A consideração pelos outros é o princípio fundamental subjacente às boas maneiras, no mundo dos negócios. Há negociadores bem sucedidos que representam muitas vezes as acções prováveis dos seus opositores, antes de se encontrarem com eles. É simples o seu objectivo: prepare-se para dar resposta às novas iniciativas, quando estas se apresentarem. Da mesma forma, o empresário que imagina antecipadamente a reacção potencial da pessoa com quem se vai encontrar, ou a quem vai escrever ou falar ao telefone é, de imediato, capaz de tratar com ela com mais cuidado e sensibilidade. Se possível estude técnicas de negociação que incluem o estudo das expressões gestuais e faciais do seu interlocutor.

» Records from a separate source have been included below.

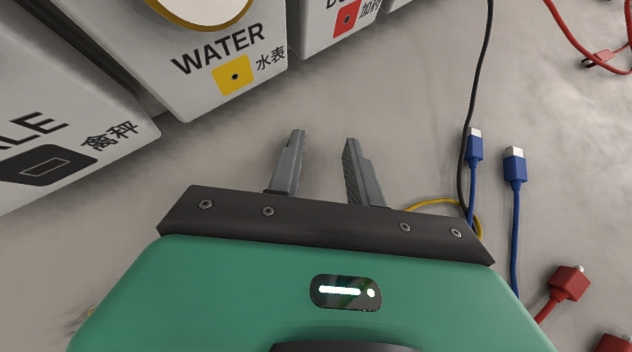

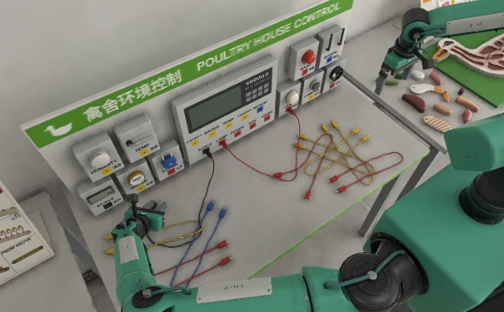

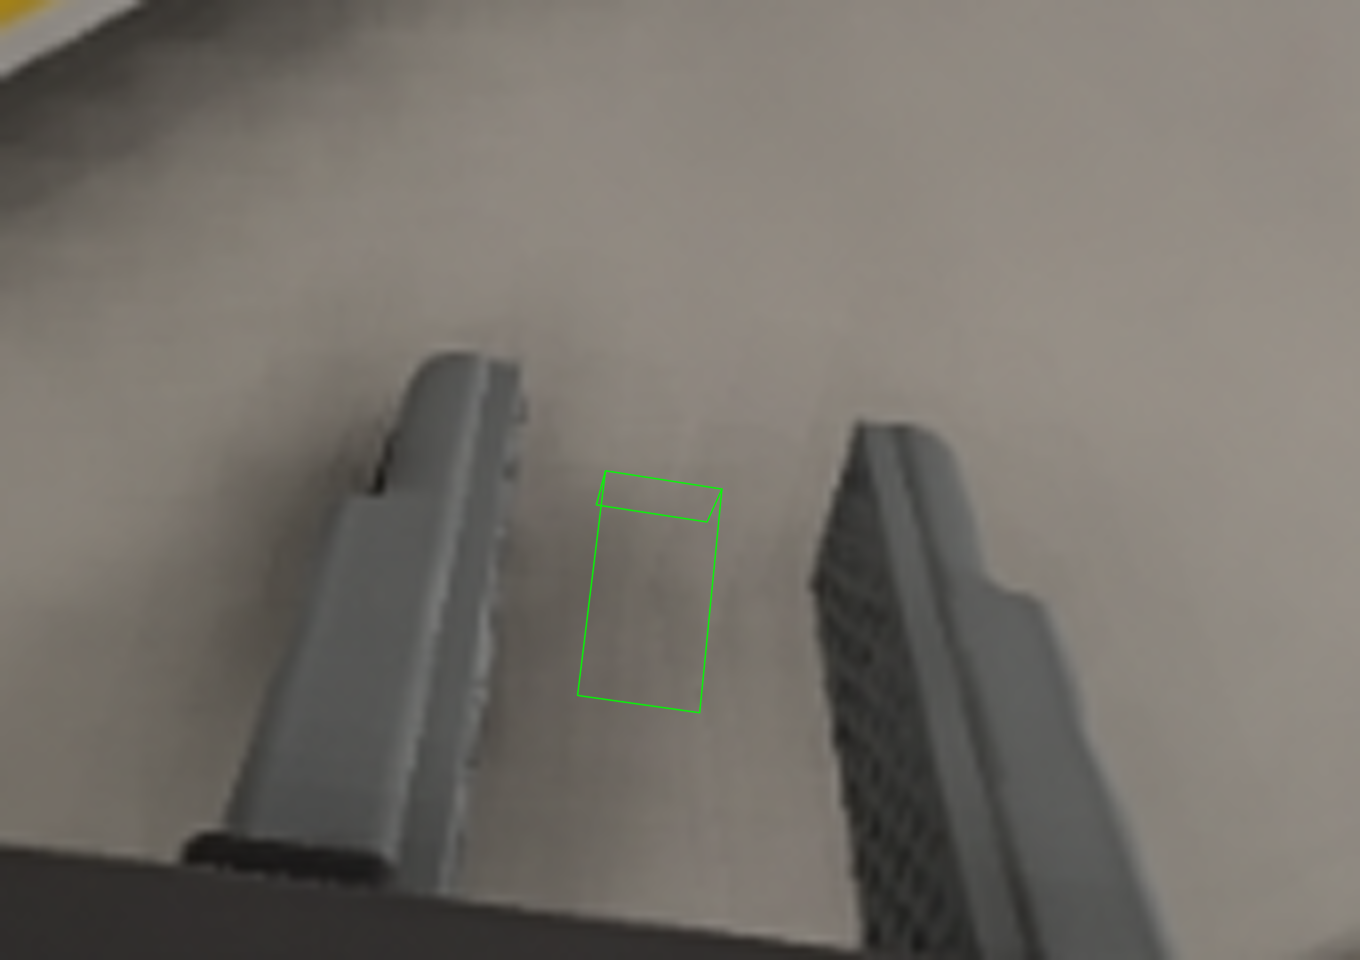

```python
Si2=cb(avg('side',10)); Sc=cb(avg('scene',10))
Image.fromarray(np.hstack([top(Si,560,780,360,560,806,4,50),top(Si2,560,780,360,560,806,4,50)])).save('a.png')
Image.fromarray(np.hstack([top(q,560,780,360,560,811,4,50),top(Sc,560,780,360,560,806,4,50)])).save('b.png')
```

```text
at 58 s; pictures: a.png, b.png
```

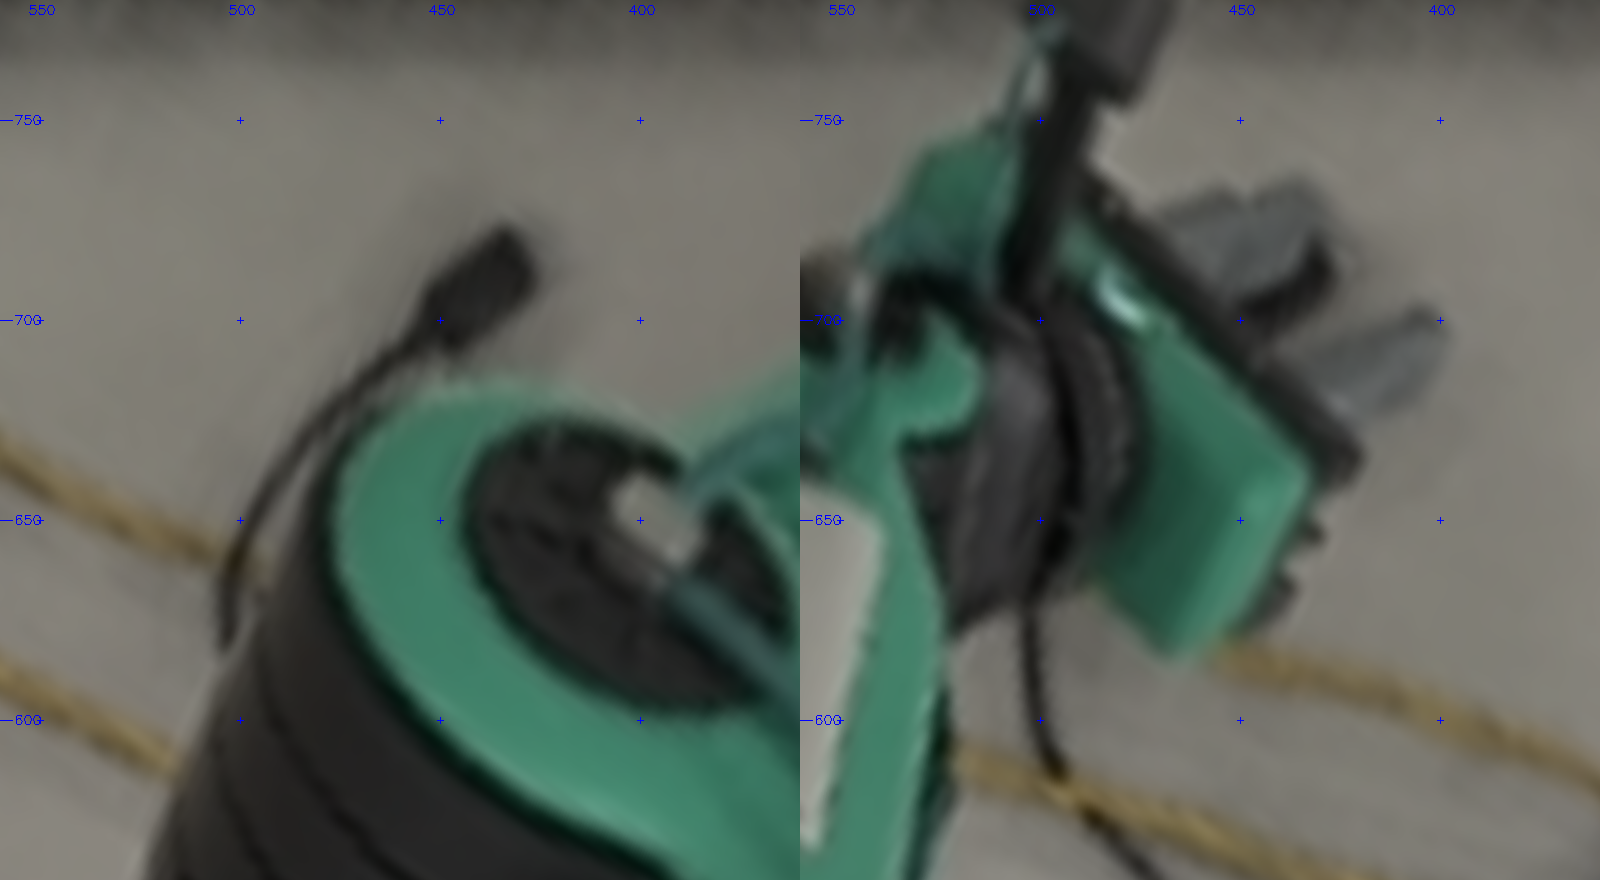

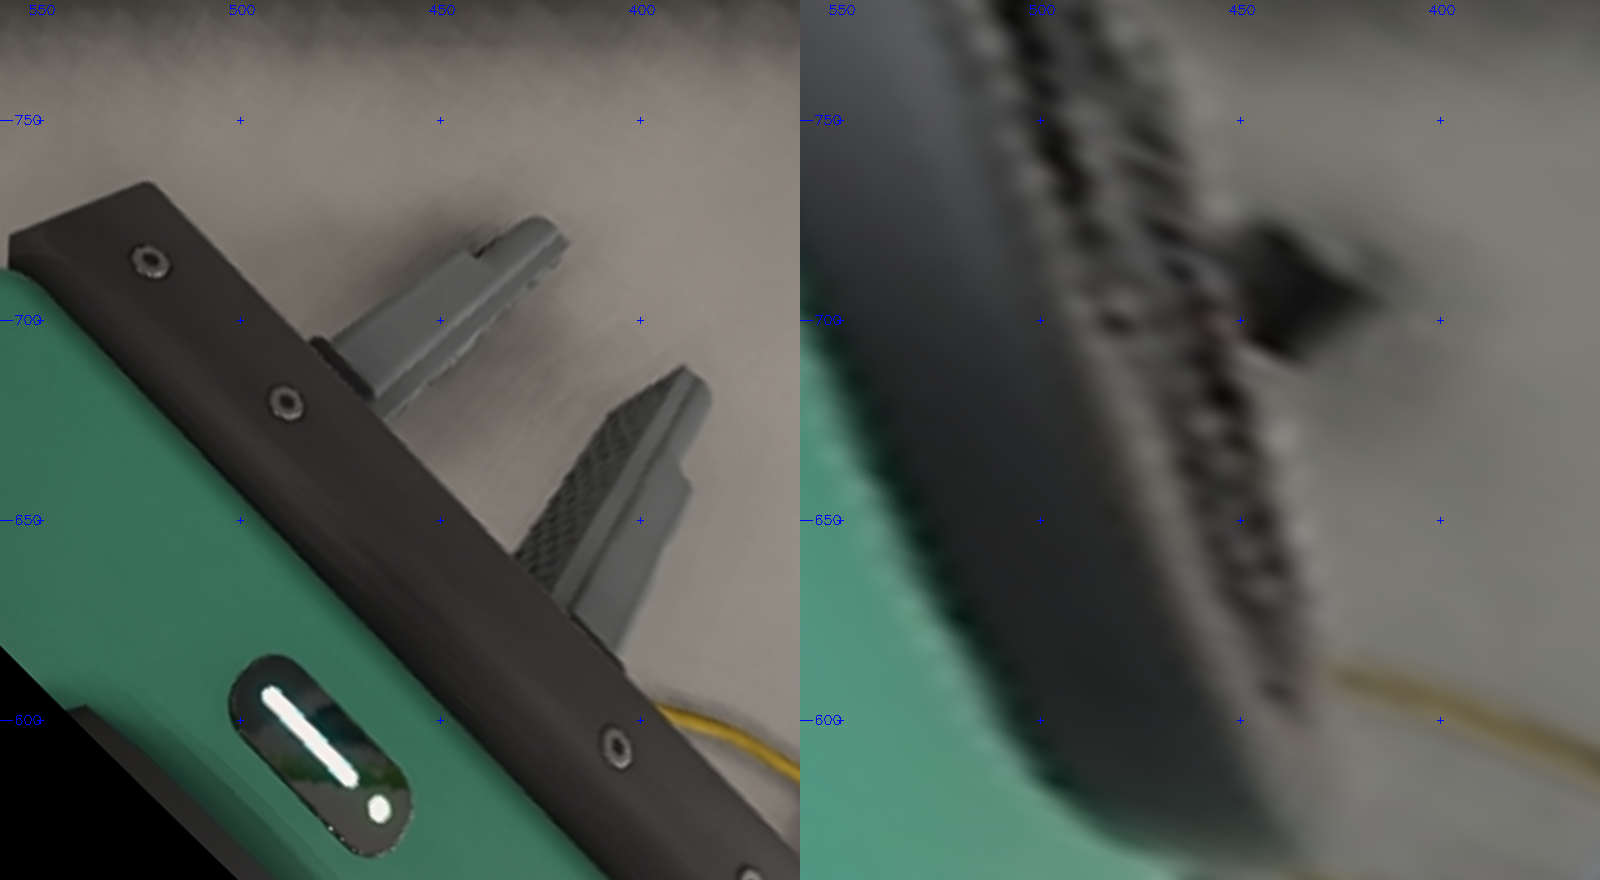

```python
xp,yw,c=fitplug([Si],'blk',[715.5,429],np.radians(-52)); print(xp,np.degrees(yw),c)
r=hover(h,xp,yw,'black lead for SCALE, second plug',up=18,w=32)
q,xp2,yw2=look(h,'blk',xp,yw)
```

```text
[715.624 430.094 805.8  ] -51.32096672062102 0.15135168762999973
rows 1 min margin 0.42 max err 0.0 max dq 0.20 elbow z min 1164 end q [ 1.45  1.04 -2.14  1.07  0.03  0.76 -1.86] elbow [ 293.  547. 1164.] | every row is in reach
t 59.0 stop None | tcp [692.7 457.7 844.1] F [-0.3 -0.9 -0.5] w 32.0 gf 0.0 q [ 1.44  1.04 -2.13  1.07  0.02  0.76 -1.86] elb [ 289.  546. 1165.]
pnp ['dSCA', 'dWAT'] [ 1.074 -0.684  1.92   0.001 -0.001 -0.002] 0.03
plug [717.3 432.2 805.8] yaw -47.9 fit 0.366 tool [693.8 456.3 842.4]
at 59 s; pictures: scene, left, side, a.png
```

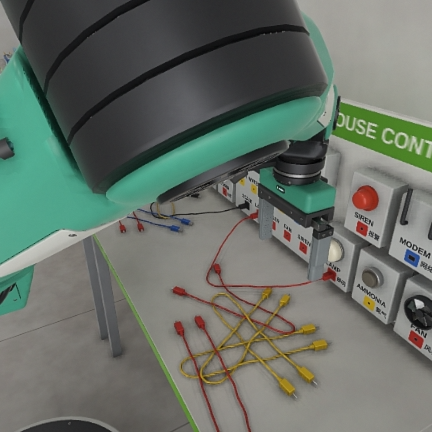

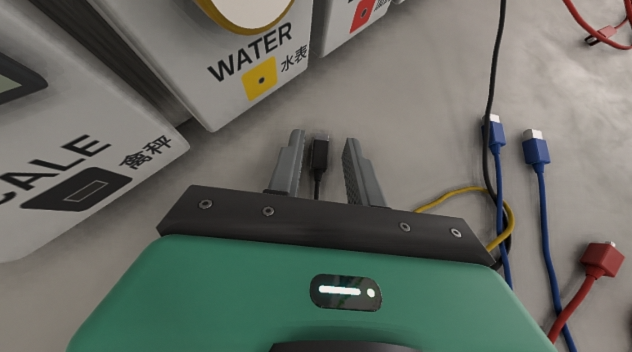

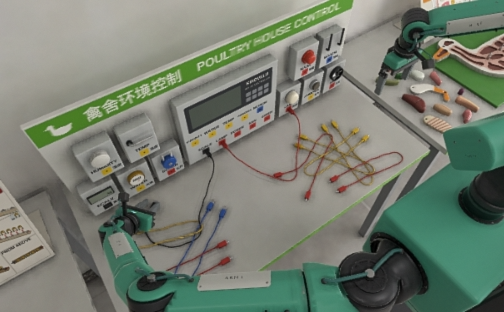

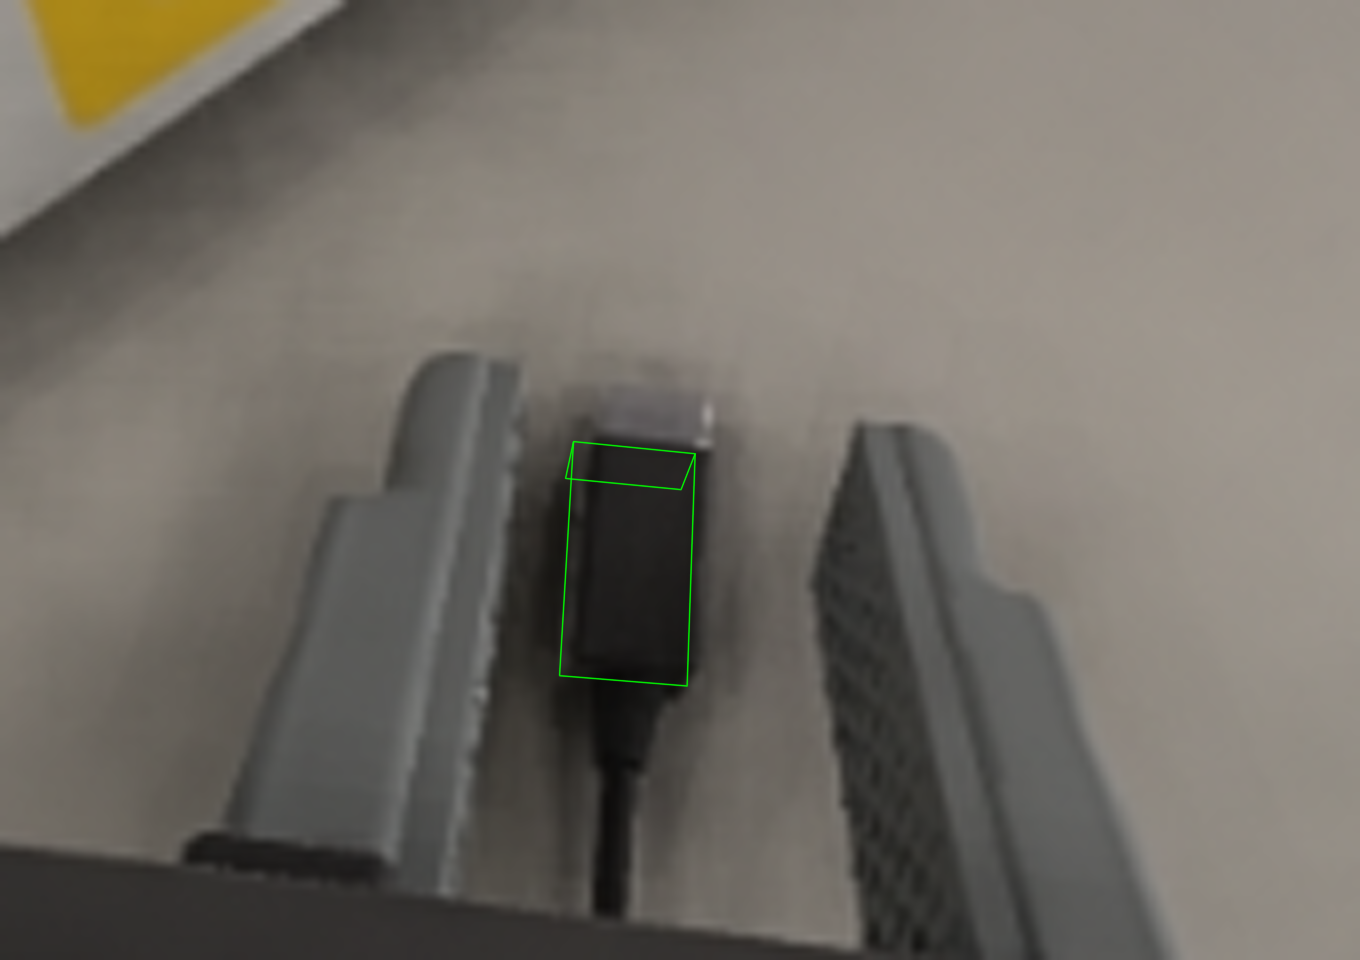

O tacto é a última das regras de ouro, mas de modo algum a menos importante; deverá ser o “Guardião” que nos protege das palavras e acções indelicadas. Todos conhecemos a tentação de se reagir imediatamente a uma provocação, ou de nos aproveitarmos de uma situação, lamentando imediatamente, com pedido de desculpas, a seguir o facto de termos agido impulsivamente. O tacto não é apenas apresentar assuntos desagradáveis, de maneira aceitável. Tem também a ver com o respeito pelos interesses dos outros, escolhendo, apenas nessa altura, a forma de expressão mais aceitável. Esta regra também diz que, em caso de dúvida, é melhor não dizer nada! Pena mesmo é o facto de muitos de nós, particularmente a maior parte dos políticos - em todo o mundo - não primarmos pela observância dessas regras básicas para uma boa conduta profissional. A convivência entre todos seria salutar e certamente o mundo seria melhor. A propósito, os índices de corrupção certamente reduziriam drasticamente.